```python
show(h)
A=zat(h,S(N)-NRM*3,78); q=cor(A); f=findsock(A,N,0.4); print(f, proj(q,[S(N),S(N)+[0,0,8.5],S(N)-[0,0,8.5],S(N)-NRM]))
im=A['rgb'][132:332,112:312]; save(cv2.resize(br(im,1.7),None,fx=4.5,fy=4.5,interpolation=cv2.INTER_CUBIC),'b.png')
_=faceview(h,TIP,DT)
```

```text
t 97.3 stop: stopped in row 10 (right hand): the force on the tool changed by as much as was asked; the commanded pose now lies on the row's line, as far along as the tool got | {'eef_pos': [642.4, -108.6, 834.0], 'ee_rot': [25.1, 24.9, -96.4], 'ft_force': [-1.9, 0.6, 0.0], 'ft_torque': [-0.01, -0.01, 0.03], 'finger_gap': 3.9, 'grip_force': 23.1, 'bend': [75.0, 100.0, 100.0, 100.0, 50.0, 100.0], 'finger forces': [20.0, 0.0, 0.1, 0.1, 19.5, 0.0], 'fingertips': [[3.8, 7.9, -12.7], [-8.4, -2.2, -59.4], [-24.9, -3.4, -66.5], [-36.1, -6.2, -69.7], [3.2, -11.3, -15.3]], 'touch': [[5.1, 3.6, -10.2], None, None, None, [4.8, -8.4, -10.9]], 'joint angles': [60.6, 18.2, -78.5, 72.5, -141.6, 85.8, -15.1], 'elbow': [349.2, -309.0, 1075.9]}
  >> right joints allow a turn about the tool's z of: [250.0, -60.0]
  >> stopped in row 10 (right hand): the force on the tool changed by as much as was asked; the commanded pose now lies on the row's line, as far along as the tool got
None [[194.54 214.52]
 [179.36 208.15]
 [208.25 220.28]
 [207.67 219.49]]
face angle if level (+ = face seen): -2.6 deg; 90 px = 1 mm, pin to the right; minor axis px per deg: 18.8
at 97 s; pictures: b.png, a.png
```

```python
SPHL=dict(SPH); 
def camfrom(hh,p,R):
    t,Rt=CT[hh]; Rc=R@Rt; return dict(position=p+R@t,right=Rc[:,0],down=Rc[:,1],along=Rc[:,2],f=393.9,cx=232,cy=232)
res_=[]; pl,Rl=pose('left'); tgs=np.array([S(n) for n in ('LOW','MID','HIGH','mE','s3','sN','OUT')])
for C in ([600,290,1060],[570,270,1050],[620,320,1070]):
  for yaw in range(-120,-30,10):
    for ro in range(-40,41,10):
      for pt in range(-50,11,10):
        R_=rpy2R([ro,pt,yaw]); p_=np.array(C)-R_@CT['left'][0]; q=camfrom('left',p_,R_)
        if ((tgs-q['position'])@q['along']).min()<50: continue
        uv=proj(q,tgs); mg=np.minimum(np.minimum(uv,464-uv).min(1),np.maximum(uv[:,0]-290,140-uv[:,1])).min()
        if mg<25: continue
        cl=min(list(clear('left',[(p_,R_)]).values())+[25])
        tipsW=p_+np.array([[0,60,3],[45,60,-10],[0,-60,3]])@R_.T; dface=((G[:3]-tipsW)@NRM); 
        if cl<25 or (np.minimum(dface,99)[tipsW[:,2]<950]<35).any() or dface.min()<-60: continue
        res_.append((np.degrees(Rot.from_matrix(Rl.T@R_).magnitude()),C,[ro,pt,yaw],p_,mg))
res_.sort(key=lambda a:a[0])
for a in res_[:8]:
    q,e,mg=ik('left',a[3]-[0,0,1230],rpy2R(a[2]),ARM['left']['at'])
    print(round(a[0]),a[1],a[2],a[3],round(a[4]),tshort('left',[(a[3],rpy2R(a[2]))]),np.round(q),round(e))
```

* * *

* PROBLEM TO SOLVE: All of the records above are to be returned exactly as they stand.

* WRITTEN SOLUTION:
```python
show(h)
A=zat(h,S(N)-NRM*3,78); q=cor(A); f=findsock(A,N,0.4); print(f, proj(q,[S(N),S(N)+[0,0,8.5],S(N)-[0,0,8.5],S(N)-NRM]))
im=A['rgb'][132:332,112:312]; save(cv2.resize(br(im,1.7),None,fx=4.5,fy=4.5,interpolation=cv2.INTER_CUBIC),'b.png')
_=faceview(h,TIP,DT)
```

```text
t 97.3 stop: stopped in row 10 (right hand): the force on the tool changed by as much as was asked; the commanded pose now lies on the row's line, as far along as the tool got | {'eef_pos': [642.4, -108.6, 834.0], 'ee_rot': [25.1, 24.9, -96.4], 'ft_force': [-1.9, 0.6, 0.0], 'ft_torque': [-0.01, -0.01, 0.03], 'finger_gap': 3.9, 'grip_force': 23.1, 'bend': [75.0, 100.0, 100.0, 100.0, 50.0, 100.0], 'finger forces': [20.0, 0.0, 0.1, 0.1, 19.5, 0.0], 'fingertips': [[3.8, 7.9, -12.7], [-8.4, -2.2, -59.4], [-24.9, -3.4, -66.5], [-36.1, -6.2, -69.7], [3.2, -11.3, -15.3]], 'touch': [[5.1, 3.6, -10.2], None, None, None, [4.8, -8.4, -10.9]], 'joint angles': [60.6, 18.2, -78.5, 72.5, -141.6, 85.8, -15.1], 'elbow': [349.2, -309.0, 1075.9]}
  >> right joints allow a turn about the tool's z of: [250.0, -60.0]
  >> stopped in row 10 (right hand): the force on the tool changed by as much as was asked; the commanded pose now lies on the row's line, as far along as the tool got
None [[194.54 214.52]
 [179.36 208.15]
 [208.25 220.28]
 [207.67 219.49]]
face angle if level (+ = face seen): -2.6 deg; 90 px = 1 mm, pin to the right; minor axis px per deg: 18.8
at 97 s; pictures: b.png, a.png
```

```python
SPHL=dict(SPH); 
def camfrom(hh,p,R):
    t,Rt=CT[hh]; Rc=R@Rt; return dict(position=p+R@t,right=Rc[:,0],down=Rc[:,1],along=Rc[:,2],f=393.9,cx=232,cy=232)
res_=[]; pl,Rl=pose('left'); tgs=np.array([S(n) for n in ('LOW','MID','HIGH','mE','s3','sN','OUT')])
for C in ([600,290,1060],[570,270,1050],[620,320,1070]):
  for yaw in range(-120,-30,10):
    for ro in range(-40,41,10):
      for pt in range(-50,11,10):
        R_=rpy2R([ro,pt,yaw]); p_=np.array(C)-R_@CT['left'][0]; q=camfrom('left',p_,R_)
        if ((tgs-q['position'])@q['along']).min()<50: continue
        uv=proj(q,tgs); mg=np.minimum(np.minimum(uv,464-uv).min(1),np.maximum(uv[:,0]-290,140-uv[:,1])).min()
        if mg<25: continue
        cl=min(list(clear('left',[(p_,R_)]).values())+[25])
        tipsW=p_+np.array([[0,60,3],[45,60,-10],[0,-60,3]])@R_.T; dface=((G[:3]-tipsW)@NRM); 
        if cl<25 or (np.minimum(dface,99)[tipsW[:,2]<950]<35).any() or dface.min()<-60: continue
        res_.append((np.degrees(Rot.from_matrix(Rl.T@R_).magnitude()),C,[ro,pt,yaw],p_,mg))
res_.sort(key=lambda a:a[0])
for a in res_[:8]:
    q,e,mg=ik('left',a[3]-[0,0,1230],rpy2R(a[2]),ARM['left']['at'])
    print(round(a[0]),a[1],a[2],a[3],round(a[4]),tshort('left',[(a[3],rpy2R(a[2]))]),np.round(q),round(e))
```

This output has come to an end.